Westpac’s problems with home loan applications have extended to loan settlements as the backlog grows and brokers have been told the bank is still working feverishly to expedite loans approved as far back as March 20.
An email from a Westpac representative dated Monday, April 20 said the bank was seeking to prioritise new mortgages over refinanced loans and would escalate settlements due within one week to the top of the pile.
“We continue to have some challenges with document preparation through to settlements as a result of reduced capacity arising from the pandemic lockdowns,” the email reads.
“We are presently working on applications received at CMS on 20 March 2020 and prioritising for transactions involving a purchase where settlement is due within the next five business days.”

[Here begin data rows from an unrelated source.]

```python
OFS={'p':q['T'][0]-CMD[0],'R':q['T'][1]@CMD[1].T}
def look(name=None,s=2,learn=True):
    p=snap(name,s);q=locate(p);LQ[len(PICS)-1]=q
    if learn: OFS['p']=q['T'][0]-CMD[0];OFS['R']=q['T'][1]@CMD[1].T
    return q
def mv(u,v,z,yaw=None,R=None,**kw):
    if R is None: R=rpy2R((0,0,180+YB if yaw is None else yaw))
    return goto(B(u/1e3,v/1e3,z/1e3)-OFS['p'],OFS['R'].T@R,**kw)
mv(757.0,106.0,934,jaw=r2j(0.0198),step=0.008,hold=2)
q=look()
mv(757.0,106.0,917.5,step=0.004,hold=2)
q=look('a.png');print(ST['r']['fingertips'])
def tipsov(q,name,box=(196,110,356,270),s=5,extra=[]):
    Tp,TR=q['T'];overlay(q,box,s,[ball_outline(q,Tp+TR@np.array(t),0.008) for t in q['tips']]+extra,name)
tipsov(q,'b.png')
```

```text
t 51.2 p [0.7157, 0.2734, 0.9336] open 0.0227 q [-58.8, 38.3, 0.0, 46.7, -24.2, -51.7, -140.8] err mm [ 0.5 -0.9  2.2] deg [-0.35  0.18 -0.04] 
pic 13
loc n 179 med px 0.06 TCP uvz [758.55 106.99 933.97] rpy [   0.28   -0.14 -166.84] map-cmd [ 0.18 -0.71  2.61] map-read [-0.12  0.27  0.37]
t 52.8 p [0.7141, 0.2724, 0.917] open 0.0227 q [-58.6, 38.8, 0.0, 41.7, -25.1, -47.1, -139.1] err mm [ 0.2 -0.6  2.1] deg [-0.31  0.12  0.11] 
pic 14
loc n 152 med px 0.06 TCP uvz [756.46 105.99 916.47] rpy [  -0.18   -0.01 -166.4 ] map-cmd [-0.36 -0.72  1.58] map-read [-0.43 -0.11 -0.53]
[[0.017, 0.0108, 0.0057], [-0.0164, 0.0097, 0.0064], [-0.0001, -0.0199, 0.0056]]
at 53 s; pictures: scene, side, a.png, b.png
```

The delays in the settlement of loans approved a month ago suggest the bottleneck at Westpac includes the preparation of loan documentation and goes well beyond the problems created by the closure of its Philippines data processing centre.
A spokeswoman for the bank apologised to customers inconvenienced by the delays, saying it was returning its focus to home loans after dealing with a deluge of loan payment deferrals.
«We’ll be working hard to continue to process these applications as fast as possible, as to manage other services effectively, including prioritising purchase and sales activity,» she said.
In Tuesday’s release of minutes from the Reserve Bank’s April meeting, it accepted that the COVID-19 impact and new ways of working were expected to cause some level of disruption among lenders.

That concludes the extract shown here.